Segundo Paulo, a situação no estágio começou a melhorar com a chegada da docente Maria Betânia Buarque Lins Costa, que foi a supervisora acadêmica de estágio e orientadora do TCC. “Entrou uma professora maravilhosa na minha vida, Betânia Buarque, essa professora foi a diferença fundamental para eu tivesse concluído esse curso”, diz ele emocionado. “Ela foi como uma irmã mais madura que me deu o ombro, o braço, persistiu, me encorajou, me incentivou, me orientou, teve muita paciência com meus erros e minhas dificuldades, sem ela não teria conseguido concluir esse trabalho”, ressalta. 

“Tive duas professoras-orientadoras de campo e de estágio, mas não consegui concluir, não consegui avançar em nada, porque o material não era adaptado”, justifica. “Disse uma vez para a minha orientadora de relatório de conclusão de estágio: Olha, eu não sou burro, sou programador de computador, tenho capacidade cognitiva, não tenho nenhum problema de saúde nesse sentido, então o que está havendo é questão estrutural, falta de estrutura”, relembra. “Não consegui avançar com essas duas coordenadoras de estágio, finalmente, a professora Betânia entrou e fez a diferença. Com ela, consegui concluir o relatório de estágio, um relatório denso de mais de 60 páginas, e consegui concluir o TCC. Ela foi muito paciente, orientou com muita dedicação”, reconhece. 

Suporte e TCC sobre o NAC 

Diante de tantas dificuldades para conseguir acompanhar as aulas e o conteúdo, Paulo lembra de  um constrangimento que passou por não saber pronunciar nem escrever o nome do principal teórico do curso. “Você ouve, mas não está vendo a escrita. Pede para o computador lê, mas é aquela leitura mecânica. Eu suspeitava de que estava errado”. Essa situação, ele afirma que com “o NAC começou a melhorar”. 
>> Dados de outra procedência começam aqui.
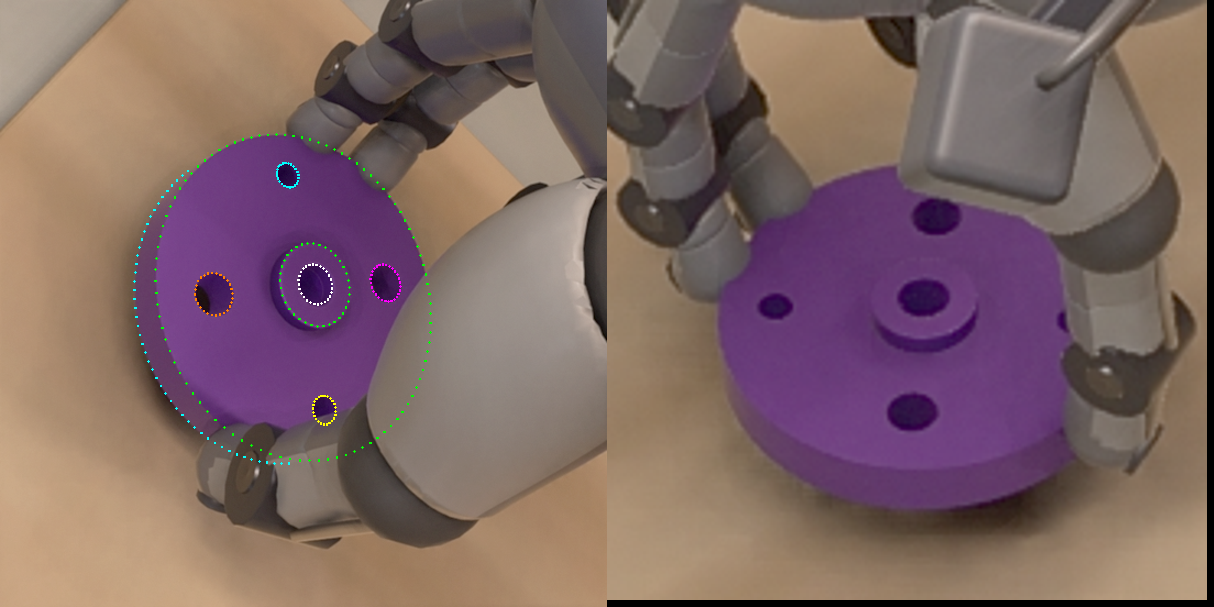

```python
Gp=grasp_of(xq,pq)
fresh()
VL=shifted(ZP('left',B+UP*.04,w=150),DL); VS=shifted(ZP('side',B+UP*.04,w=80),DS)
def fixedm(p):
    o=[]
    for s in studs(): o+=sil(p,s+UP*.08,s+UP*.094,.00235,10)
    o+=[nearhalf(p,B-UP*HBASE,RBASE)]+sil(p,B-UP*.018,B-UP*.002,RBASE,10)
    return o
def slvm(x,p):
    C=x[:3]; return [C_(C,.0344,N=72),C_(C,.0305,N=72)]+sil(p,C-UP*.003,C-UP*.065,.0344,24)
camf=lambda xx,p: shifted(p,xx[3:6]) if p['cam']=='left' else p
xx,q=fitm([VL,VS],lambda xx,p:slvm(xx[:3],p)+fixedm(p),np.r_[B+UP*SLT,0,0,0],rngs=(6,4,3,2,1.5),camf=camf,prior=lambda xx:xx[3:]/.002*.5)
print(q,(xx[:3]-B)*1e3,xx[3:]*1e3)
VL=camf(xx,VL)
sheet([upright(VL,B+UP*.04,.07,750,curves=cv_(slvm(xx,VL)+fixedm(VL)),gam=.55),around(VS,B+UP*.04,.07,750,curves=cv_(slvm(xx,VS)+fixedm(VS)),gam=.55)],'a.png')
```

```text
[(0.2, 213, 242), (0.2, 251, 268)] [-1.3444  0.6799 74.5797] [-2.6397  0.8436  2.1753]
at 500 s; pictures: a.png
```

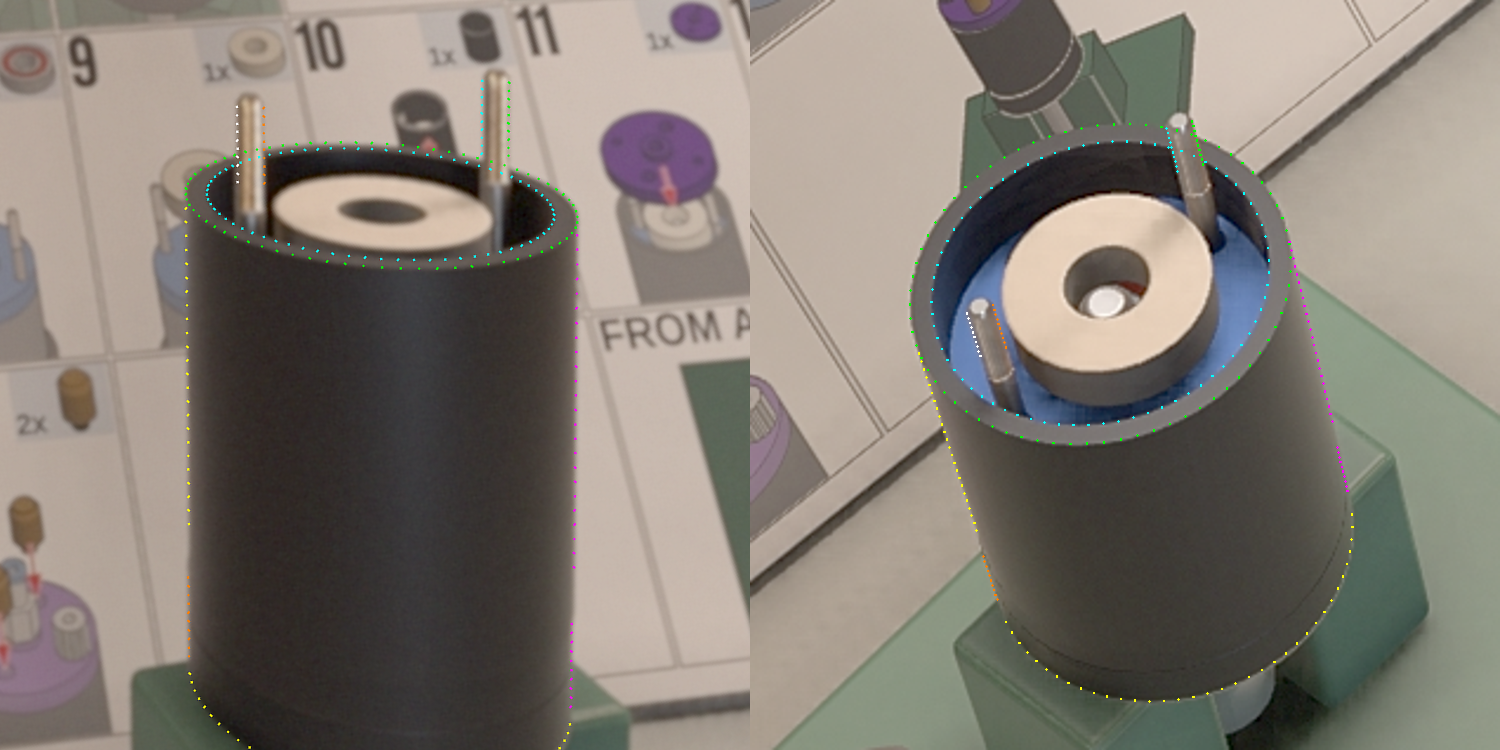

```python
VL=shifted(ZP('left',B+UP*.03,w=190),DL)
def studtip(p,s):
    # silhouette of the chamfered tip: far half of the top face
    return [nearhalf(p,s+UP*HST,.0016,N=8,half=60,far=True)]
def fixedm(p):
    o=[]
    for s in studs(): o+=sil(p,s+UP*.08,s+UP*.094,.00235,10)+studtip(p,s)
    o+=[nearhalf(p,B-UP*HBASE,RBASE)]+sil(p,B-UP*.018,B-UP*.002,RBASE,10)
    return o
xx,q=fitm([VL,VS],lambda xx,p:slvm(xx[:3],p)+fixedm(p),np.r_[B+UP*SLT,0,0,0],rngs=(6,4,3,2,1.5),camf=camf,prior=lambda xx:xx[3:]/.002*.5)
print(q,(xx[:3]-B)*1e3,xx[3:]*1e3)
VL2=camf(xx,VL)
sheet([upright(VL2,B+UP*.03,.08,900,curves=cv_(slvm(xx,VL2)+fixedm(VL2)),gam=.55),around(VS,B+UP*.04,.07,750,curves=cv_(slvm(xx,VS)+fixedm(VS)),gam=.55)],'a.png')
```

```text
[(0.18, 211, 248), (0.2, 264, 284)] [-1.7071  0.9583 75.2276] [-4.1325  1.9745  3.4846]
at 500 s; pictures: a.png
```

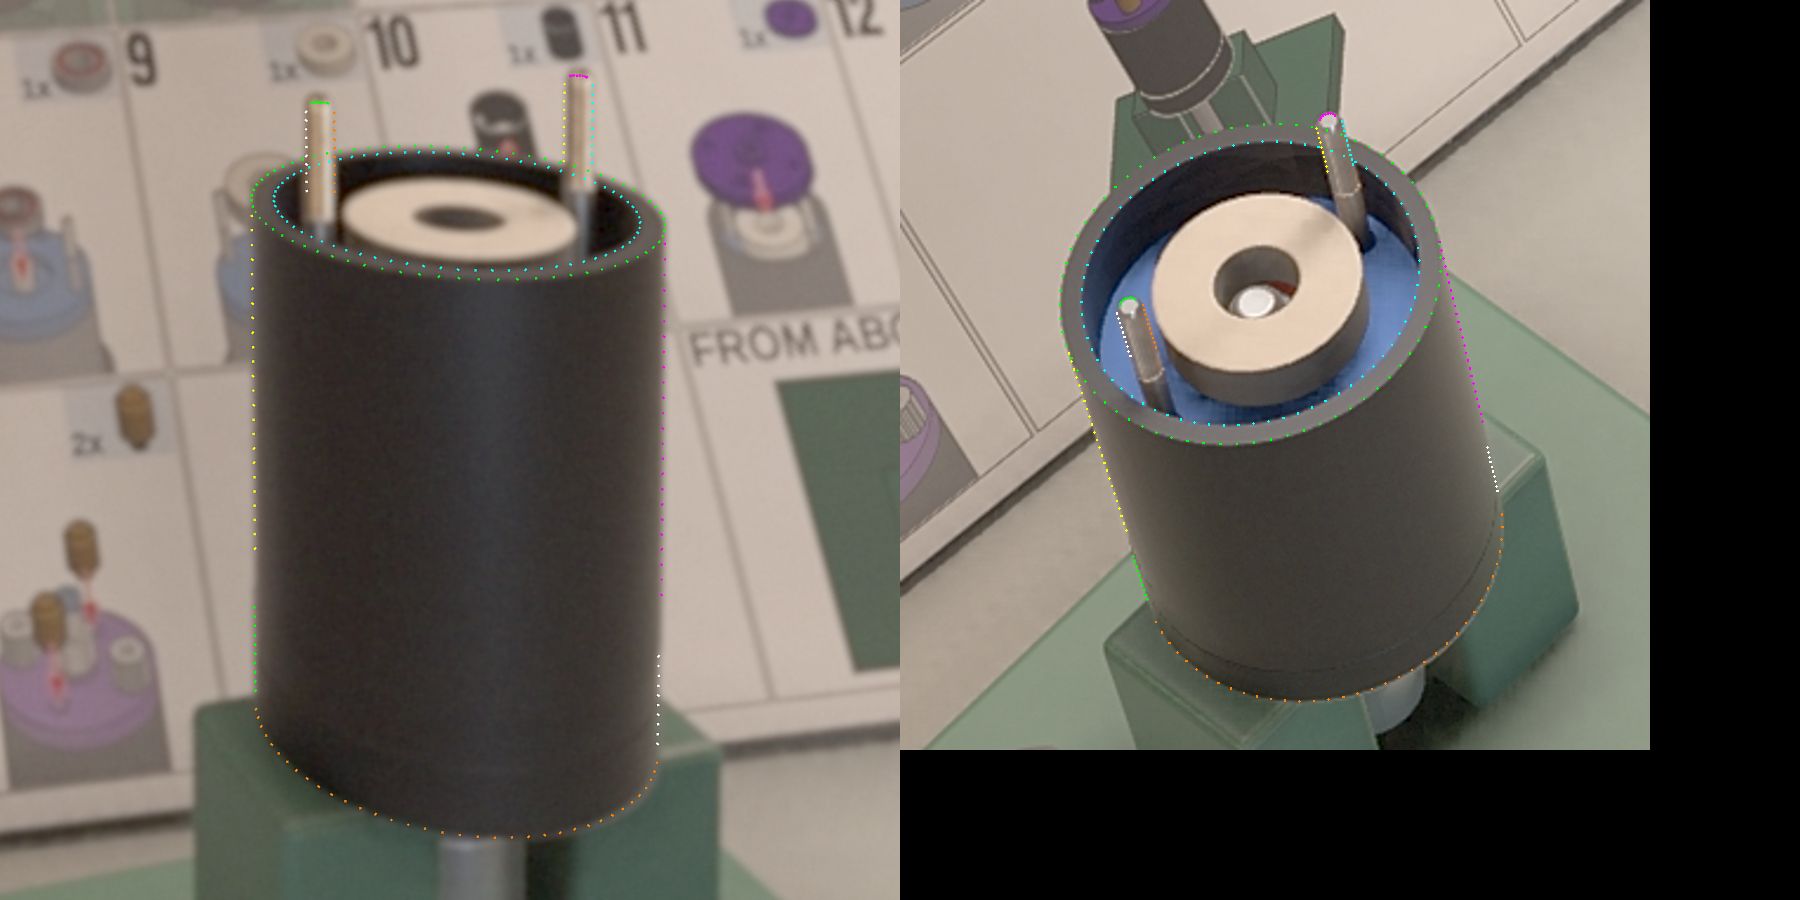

“O NAC se efetivou na Ufal desde 2013, mas, estruturalmente, veio dar uma melhorada a partir de 2016. Então, até 2016, eu vinha lutando com essas dificuldades de conteúdo adaptado. O processo de estudo do deficiente visual tem muita base na escuta do conteúdo”, argumenta. Segundo Paulo, por meio do Núcleo, ele conseguiu “acompanhante que lia as provas, escrevia minhas respostas, fazia uma mediação junto à professora e apoiava também na locomoção”. 

Usuário dos serviços do Núcleo de Acessibilidade e consciente de sua importância, Paulo abordou o tema em seu Trabalho de Conclusão de Curso (TCC). O trabalho, explica, teve o “objetivo de trazer o NAC para a comunidade como um instrumento que viabiliza o processo acadêmico dos alunos”. De acordo com o mais novo assistente social, o espaço “era sempre em um local meio escondido, e no meu TCC defendo que ele seja tipo um cartão-postal da Ufal, pois universidade sem inclusão fica a desejar”. E destaca: “Seria importante que os alunos tivessem um convívio com esse núcleo para começar o processo de assimilação da deficiência a partir da universidade e, consequentemente, termos uma sociedade melhor, mais inclusiva, mais humanizada”.